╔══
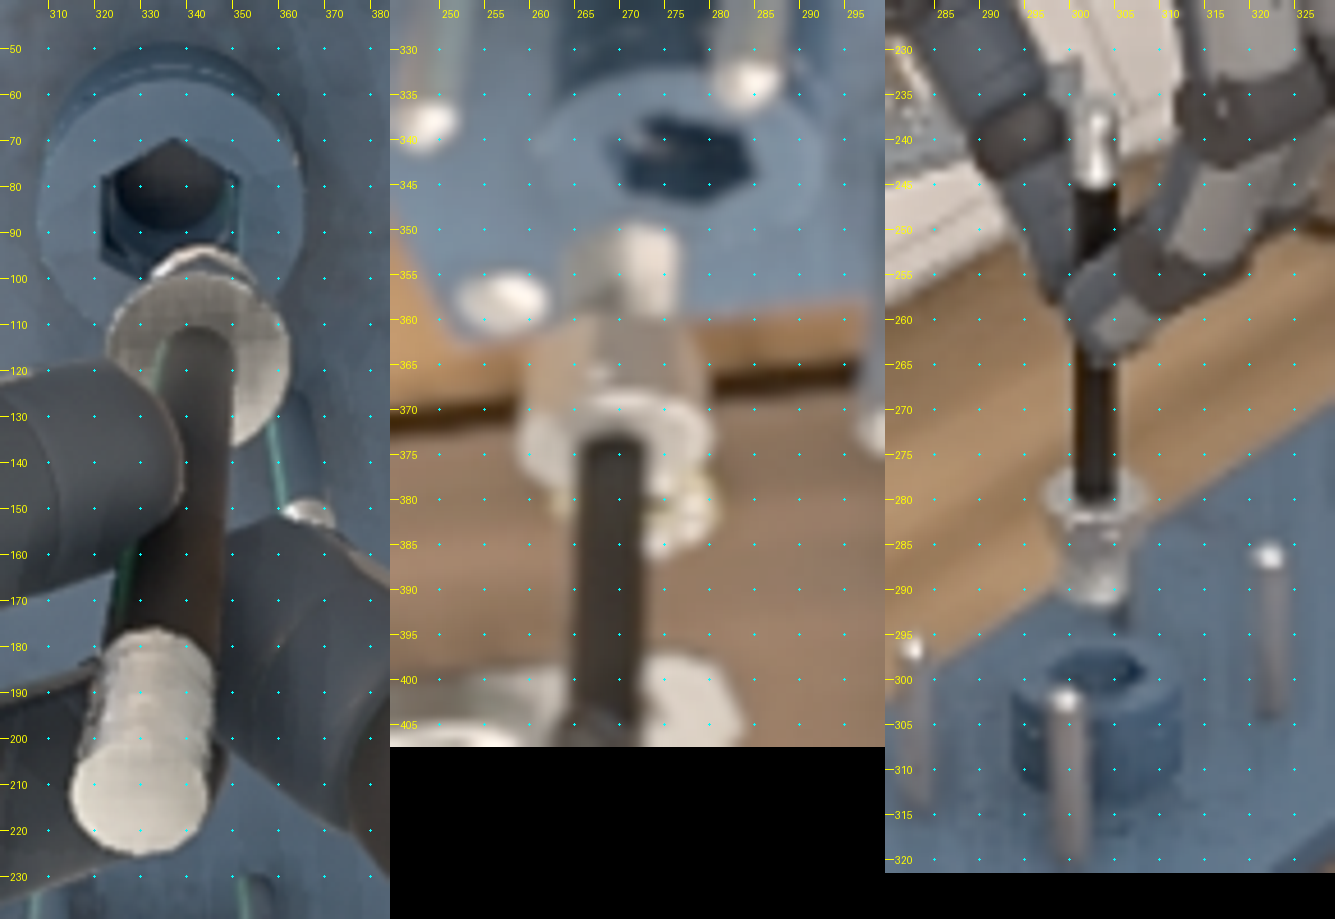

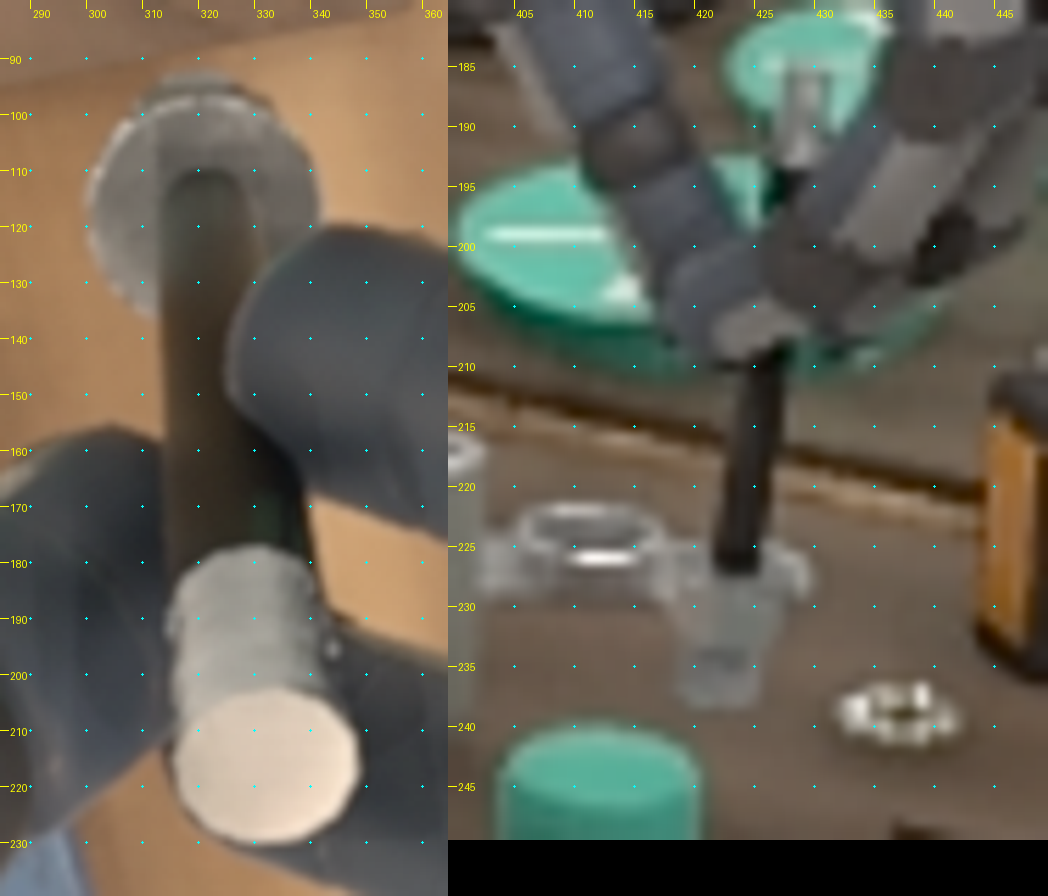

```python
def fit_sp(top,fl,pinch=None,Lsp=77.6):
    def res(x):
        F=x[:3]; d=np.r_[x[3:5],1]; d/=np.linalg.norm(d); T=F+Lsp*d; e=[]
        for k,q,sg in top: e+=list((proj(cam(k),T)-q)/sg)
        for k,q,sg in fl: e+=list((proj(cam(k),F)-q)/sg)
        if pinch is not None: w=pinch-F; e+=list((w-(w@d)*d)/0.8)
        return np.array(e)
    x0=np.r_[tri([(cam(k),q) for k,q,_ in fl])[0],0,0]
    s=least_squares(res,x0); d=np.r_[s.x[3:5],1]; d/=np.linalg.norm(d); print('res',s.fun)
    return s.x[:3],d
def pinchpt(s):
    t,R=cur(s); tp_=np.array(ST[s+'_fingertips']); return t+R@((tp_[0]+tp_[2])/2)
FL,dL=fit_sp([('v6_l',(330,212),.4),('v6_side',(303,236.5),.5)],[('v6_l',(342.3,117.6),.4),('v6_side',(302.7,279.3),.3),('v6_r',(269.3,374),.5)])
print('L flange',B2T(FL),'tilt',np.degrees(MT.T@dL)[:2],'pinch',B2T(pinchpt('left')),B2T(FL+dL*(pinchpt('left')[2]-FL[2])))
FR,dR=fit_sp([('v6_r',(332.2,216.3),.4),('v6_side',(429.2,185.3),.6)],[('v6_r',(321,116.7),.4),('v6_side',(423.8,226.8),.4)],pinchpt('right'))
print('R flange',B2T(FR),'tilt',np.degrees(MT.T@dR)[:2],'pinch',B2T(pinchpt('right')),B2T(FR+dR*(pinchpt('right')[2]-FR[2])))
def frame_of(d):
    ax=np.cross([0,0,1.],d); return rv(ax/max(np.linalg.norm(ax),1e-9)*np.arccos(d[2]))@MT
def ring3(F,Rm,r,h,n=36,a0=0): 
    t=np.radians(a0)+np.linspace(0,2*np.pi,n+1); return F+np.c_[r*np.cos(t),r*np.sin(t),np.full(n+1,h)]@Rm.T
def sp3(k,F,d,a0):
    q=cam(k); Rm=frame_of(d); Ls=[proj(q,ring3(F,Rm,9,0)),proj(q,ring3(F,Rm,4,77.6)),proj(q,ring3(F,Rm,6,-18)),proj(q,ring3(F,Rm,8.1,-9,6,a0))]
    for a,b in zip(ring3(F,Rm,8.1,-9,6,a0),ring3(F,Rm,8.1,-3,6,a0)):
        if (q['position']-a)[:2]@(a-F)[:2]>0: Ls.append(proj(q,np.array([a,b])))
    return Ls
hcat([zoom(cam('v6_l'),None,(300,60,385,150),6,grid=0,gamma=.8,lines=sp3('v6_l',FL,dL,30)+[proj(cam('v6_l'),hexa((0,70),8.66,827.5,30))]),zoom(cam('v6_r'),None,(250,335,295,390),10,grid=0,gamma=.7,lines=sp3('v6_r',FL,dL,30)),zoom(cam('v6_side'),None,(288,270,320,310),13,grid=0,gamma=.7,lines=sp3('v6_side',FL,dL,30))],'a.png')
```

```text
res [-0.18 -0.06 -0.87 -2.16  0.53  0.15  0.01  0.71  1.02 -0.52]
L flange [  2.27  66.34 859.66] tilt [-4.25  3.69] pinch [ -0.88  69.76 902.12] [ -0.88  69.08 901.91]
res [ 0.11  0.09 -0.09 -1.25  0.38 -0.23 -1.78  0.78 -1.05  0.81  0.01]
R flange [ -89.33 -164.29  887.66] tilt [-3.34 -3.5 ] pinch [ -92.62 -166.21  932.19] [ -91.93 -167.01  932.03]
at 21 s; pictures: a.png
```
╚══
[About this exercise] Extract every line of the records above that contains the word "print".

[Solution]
    s=least_squares(res,x0); d=np.r_[s.x[3:5],1]; d/=np.linalg.norm(d); print('res',s.fun)
print('L flange',B2T(FL),'tilt',np.degrees(MT.T@dL)[:2],'pinch',B2T(pinchpt('left')),B2T(FL+dL*(pinchpt('left')[2]-FL[2])))
print('R flange',B2T(FR),'tilt',np.degrees(MT.T@dR)[:2],'pinch',B2T(pinchpt('right')),B2T(FR+dR*(pinchpt('right')[2]-FR[2])))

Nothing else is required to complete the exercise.